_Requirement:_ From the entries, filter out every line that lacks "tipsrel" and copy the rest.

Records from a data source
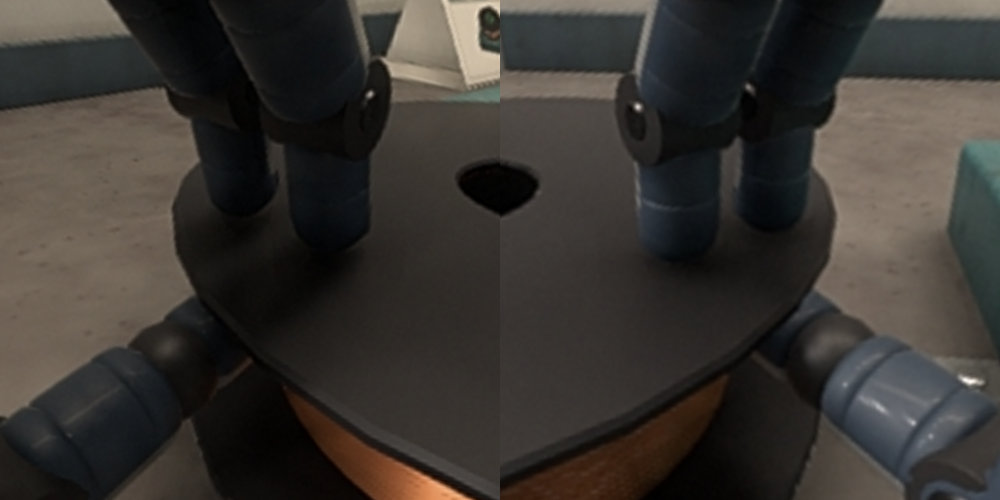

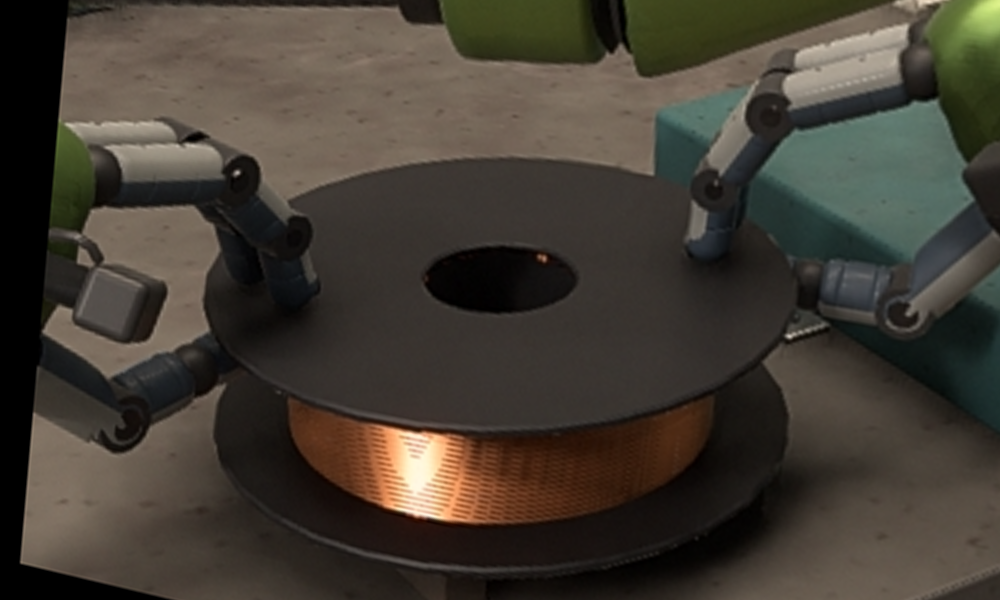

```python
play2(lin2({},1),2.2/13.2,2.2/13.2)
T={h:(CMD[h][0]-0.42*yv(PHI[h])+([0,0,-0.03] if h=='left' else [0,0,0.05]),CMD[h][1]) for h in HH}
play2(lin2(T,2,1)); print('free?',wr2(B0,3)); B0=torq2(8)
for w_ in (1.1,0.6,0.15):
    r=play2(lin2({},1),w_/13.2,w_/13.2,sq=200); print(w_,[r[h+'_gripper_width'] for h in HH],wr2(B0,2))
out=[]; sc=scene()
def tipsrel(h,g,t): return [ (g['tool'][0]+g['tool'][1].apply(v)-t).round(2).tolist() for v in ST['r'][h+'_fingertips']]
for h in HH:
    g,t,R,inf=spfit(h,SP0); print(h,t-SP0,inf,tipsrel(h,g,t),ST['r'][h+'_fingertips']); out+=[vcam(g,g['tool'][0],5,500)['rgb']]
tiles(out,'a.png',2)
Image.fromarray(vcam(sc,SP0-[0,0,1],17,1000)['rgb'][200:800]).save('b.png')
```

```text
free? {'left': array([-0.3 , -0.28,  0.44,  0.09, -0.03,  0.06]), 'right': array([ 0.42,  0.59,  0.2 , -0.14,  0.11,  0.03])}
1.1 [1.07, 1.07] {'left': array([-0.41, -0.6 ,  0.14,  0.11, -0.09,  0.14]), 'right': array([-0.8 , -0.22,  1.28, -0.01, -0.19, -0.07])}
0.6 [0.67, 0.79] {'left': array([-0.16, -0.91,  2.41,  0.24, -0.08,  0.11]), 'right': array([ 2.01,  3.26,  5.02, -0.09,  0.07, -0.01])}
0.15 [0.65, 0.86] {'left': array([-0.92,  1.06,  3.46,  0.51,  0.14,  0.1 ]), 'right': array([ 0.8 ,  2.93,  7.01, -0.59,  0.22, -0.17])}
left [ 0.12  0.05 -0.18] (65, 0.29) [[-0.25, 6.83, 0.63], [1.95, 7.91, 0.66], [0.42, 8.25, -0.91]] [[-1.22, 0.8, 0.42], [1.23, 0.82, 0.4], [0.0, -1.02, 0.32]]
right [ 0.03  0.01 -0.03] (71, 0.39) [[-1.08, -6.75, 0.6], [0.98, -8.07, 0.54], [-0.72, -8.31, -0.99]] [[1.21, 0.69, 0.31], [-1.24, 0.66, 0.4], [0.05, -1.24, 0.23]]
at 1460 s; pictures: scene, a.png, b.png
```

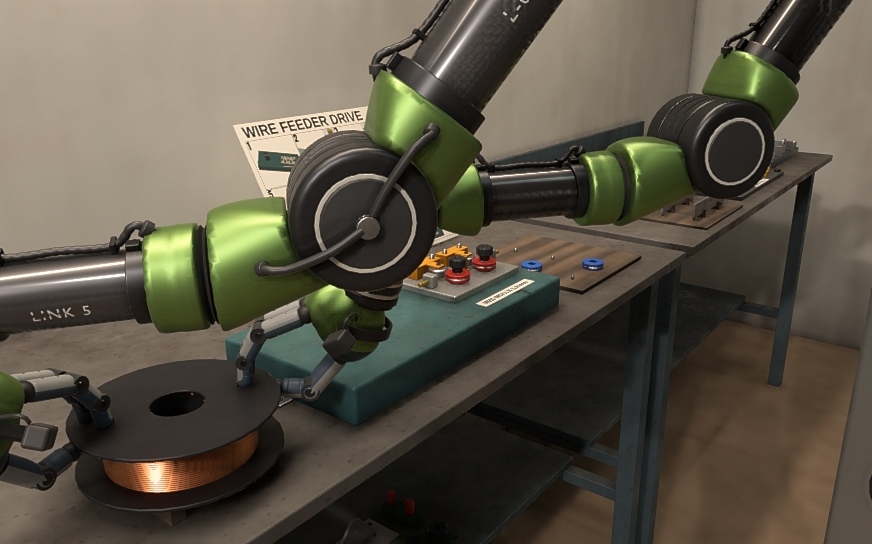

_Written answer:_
def tipsrel(h,g,t): return [ (g['tool'][0]+g['tool'][1].apply(v)-t).round(2).tolist() for v in ST['r'][h+'_fingertips']]
    g,t,R,inf=spfit(h,SP0); print(h,t-SP0,inf,tipsrel(h,g,t),ST['r'][h+'_fingertips']); out+=[vcam(g,g['tool'][0],5,500)['rgb']]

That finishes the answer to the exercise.